El empleo como problema y el empleo como solución: el caso de los cuidados

Loin

En el recientemente celebrado V Congreso Vasco de Empleo, en varias ocasiones, para explicar cómo debieran funcionar los servicios de empleo, se hicieron comparaciones con los servicios de salud. Así, por ejemplo, escuchamos referencias a la necesidad de un buen “diagnóstico” antes de decidir el “tratamiento” para la persona “enferma” de desempleo. Sin embargo, con seguridad, la metáfora sanitaria que apareció más veces fue la de la cirugía, seguramente para expresar que las intervenciones en materia de empleo deben ser cada vez más segmentadas, focalizadas e incluso personalizadas: que hemos de ser capaces de ofrecer, en el extremo, a cada persona un itinerario diferente, un conjunto específico de apoyos, de cara a su inclusión laboral.
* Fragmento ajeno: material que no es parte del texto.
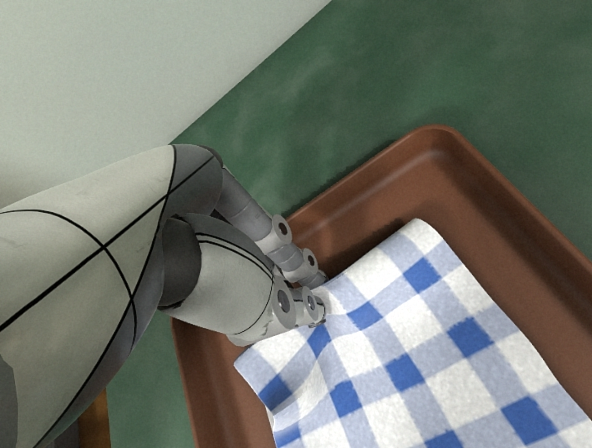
Ahora bien, tirando de ese mismo hilo de comparaciones médicas, quizá, podríamos decir, también, que hay que evaluar si las “terapias” que se proponen o se aplican son “eficientes” (es decir, si el coste que acarrean se ve compensado por los efectos que desencadenan) o si son “inocuas” (peso muerto) o directamente “iatrogénicas” (es decir, perjudiciales). Y es que tanto la salud como el empleo son bienes de alta complejidad, cuya consecución, conservación y mejoramiento intencional puede resultar difícil, entre otras razones, porque necesitan el concurso de la propia persona interesada y de una amplia serie de circunstancias (determinantes) contextuales.
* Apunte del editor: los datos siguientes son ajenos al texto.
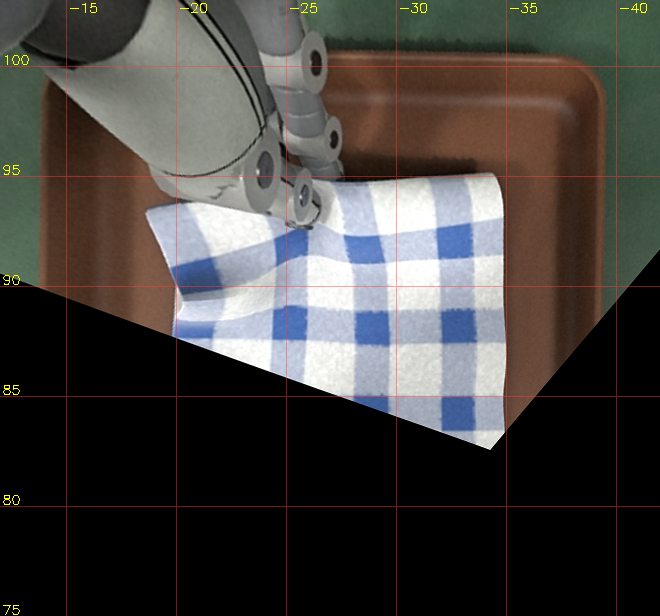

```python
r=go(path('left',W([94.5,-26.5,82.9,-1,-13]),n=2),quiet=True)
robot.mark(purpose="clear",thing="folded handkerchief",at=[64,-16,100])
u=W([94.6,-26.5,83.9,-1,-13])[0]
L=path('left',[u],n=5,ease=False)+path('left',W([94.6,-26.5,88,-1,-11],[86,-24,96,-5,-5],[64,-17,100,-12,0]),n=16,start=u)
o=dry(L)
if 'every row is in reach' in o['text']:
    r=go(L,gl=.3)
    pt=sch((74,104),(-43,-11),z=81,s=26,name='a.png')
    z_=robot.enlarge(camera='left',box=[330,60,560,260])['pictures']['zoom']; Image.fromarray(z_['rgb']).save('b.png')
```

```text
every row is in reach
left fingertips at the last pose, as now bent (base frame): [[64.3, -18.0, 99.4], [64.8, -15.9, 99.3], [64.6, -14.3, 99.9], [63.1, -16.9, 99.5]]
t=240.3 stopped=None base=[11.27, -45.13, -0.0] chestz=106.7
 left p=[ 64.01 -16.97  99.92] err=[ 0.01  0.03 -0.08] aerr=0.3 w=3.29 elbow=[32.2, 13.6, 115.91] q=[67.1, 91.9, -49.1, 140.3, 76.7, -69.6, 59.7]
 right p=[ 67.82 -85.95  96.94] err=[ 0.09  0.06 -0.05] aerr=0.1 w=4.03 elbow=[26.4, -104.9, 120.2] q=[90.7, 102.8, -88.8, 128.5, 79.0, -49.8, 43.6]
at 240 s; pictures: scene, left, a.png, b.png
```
En varios momentos del congreso, por cierto, se hizo especial referencia al mundo de los cuidados como un ámbito prometedor de cara a la creación de empleo. Prometedor en cuanto a la posible cantidad de empleo que se puede generar en él y también en cuanto al margen de mejora de la calidad de este empleo (en términos, por ejemplo, de cualificación y remuneración). Se dijo en varias ocasiones que las estrategias de upskilling (reforzar habilidades para el mismo ámbito de actividad y área de conocimiento) y reskilling (desarrollar competencias para otro ámbito de actividad y área de conocimiento) deben tener muy en cuenta el ámbito de los servicios sociales de cuidado.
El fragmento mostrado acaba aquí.